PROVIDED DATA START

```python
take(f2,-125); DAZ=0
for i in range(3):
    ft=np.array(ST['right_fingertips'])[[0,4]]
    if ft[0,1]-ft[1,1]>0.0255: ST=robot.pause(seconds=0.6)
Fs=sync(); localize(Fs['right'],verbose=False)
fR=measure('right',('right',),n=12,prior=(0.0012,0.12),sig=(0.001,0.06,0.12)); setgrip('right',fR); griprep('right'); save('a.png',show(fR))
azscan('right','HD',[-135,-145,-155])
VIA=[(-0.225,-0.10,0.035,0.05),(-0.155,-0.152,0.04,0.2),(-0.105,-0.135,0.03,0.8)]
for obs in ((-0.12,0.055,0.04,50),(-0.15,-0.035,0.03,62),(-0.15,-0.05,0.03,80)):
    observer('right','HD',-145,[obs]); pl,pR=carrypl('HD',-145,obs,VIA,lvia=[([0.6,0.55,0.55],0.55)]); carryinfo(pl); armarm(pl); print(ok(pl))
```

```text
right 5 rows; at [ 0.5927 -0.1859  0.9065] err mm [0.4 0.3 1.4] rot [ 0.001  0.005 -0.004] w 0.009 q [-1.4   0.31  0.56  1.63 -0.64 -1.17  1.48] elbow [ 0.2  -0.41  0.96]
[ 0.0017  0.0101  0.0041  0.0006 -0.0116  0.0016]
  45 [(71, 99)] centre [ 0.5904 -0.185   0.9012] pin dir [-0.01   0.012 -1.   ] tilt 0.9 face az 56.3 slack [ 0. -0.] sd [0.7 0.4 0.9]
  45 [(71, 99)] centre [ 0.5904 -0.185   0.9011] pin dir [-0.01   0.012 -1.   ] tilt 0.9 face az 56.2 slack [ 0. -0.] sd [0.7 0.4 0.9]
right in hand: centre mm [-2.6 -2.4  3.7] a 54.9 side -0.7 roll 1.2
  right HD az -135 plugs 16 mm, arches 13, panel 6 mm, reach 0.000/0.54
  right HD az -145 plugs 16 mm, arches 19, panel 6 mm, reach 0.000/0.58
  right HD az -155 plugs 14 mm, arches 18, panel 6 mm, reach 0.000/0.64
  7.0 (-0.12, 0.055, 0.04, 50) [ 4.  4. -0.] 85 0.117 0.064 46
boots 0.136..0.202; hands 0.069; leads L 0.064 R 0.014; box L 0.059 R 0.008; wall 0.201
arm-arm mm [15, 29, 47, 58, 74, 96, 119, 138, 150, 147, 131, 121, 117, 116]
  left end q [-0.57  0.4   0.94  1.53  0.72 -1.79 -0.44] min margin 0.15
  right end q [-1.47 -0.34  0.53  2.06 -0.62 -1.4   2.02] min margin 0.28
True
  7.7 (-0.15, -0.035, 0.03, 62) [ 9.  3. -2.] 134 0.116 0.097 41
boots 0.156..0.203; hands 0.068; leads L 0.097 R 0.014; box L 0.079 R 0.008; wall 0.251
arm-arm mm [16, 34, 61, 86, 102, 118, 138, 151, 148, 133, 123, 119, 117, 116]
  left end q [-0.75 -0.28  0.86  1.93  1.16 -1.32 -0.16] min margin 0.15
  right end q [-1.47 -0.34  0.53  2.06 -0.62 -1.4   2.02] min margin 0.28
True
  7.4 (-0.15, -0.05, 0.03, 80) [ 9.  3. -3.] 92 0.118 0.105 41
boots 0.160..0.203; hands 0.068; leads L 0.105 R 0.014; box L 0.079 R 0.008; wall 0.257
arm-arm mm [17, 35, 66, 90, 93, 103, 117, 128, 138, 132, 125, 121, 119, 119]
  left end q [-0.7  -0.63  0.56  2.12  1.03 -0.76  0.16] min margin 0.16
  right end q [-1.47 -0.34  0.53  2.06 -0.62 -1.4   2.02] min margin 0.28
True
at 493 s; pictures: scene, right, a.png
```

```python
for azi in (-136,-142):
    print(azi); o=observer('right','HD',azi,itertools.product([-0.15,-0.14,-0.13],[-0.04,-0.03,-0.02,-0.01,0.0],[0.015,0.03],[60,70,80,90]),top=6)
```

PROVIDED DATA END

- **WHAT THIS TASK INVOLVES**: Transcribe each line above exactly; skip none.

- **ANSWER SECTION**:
```python
take(f2,-125); DAZ=0
for i in range(3):
    ft=np.array(ST['right_fingertips'])[[0,4]]
    if ft[0,1]-ft[1,1]>0.0255: ST=robot.pause(seconds=0.6)
Fs=sync(); localize(Fs['right'],verbose=False)
fR=measure('right',('right',),n=12,prior=(0.0012,0.12),sig=(0.001,0.06,0.12)); setgrip('right',fR); griprep('right'); save('a.png',show(fR))
azscan('right','HD',[-135,-145,-155])
VIA=[(-0.225,-0.10,0.035,0.05),(-0.155,-0.152,0.04,0.2),(-0.105,-0.135,0.03,0.8)]
for obs in ((-0.12,0.055,0.04,50),(-0.15,-0.035,0.03,62),(-0.15,-0.05,0.03,80)):
    observer('right','HD',-145,[obs]); pl,pR=carrypl('HD',-145,obs,VIA,lvia=[([0.6,0.55,0.55],0.55)]); carryinfo(pl); armarm(pl); print(ok(pl))
```

```text
right 5 rows; at [ 0.5927 -0.1859  0.9065] err mm [0.4 0.3 1.4] rot [ 0.001  0.005 -0.004] w 0.009 q [-1.4   0.31  0.56  1.63 -0.64 -1.17  1.48] elbow [ 0.2  -0.41  0.96]
[ 0.0017  0.0101  0.0041  0.0006 -0.0116  0.0016]
  45 [(71, 99)] centre [ 0.5904 -0.185   0.9012] pin dir [-0.01   0.012 -1.   ] tilt 0.9 face az 56.3 slack [ 0. -0.] sd [0.7 0.4 0.9]
  45 [(71, 99)] centre [ 0.5904 -0.185   0.9011] pin dir [-0.01   0.012 -1.   ] tilt 0.9 face az 56.2 slack [ 0. -0.] sd [0.7 0.4 0.9]
right in hand: centre mm [-2.6 -2.4  3.7] a 54.9 side -0.7 roll 1.2
  right HD az -135 plugs 16 mm, arches 13, panel 6 mm, reach 0.000/0.54
  right HD az -145 plugs 16 mm, arches 19, panel 6 mm, reach 0.000/0.58
  right HD az -155 plugs 14 mm, arches 18, panel 6 mm, reach 0.000/0.64
  7.0 (-0.12, 0.055, 0.04, 50) [ 4.  4. -0.] 85 0.117 0.064 46
boots 0.136..0.202; hands 0.069; leads L 0.064 R 0.014; box L 0.059 R 0.008; wall 0.201
arm-arm mm [15, 29, 47, 58, 74, 96, 119, 138, 150, 147, 131, 121, 117, 116]
  left end q [-0.57  0.4   0.94  1.53  0.72 -1.79 -0.44] min margin 0.15
  right end q [-1.47 -0.34  0.53  2.06 -0.62 -1.4   2.02] min margin 0.28
True
  7.7 (-0.15, -0.035, 0.03, 62) [ 9.  3. -2.] 134 0.116 0.097 41
boots 0.156..0.203; hands 0.068; leads L 0.097 R 0.014; box L 0.079 R 0.008; wall 0.251
arm-arm mm [16, 34, 61, 86, 102, 118, 138, 151, 148, 133, 123, 119, 117, 116]
  left end q [-0.75 -0.28  0.86  1.93  1.16 -1.32 -0.16] min margin 0.15
  right end q [-1.47 -0.34  0.53  2.06 -0.62 -1.4   2.02] min margin 0.28
True
  7.4 (-0.15, -0.05, 0.03, 80) [ 9.  3. -3.] 92 0.118 0.105 41
boots 0.160..0.203; hands 0.068; leads L 0.105 R 0.014; box L 0.079 R 0.008; wall 0.257
arm-arm mm [17, 35, 66, 90, 93, 103, 117, 128, 138, 132, 125, 121, 119, 119]
  left end q [-0.7  -0.63  0.56  2.12  1.03 -0.76  0.16] min margin 0.16
  right end q [-1.47 -0.34  0.53  2.06 -0.62 -1.4   2.02] min margin 0.28
True
at 493 s; pictures: scene, right, a.png
```

```python
for azi in (-136,-142):
    print(azi); o=observer('right','HD',azi,itertools.product([-0.15,-0.14,-0.13],[-0.04,-0.03,-0.02,-0.01,0.0],[0.015,0.03],[60,70,80,90]),top=6)
```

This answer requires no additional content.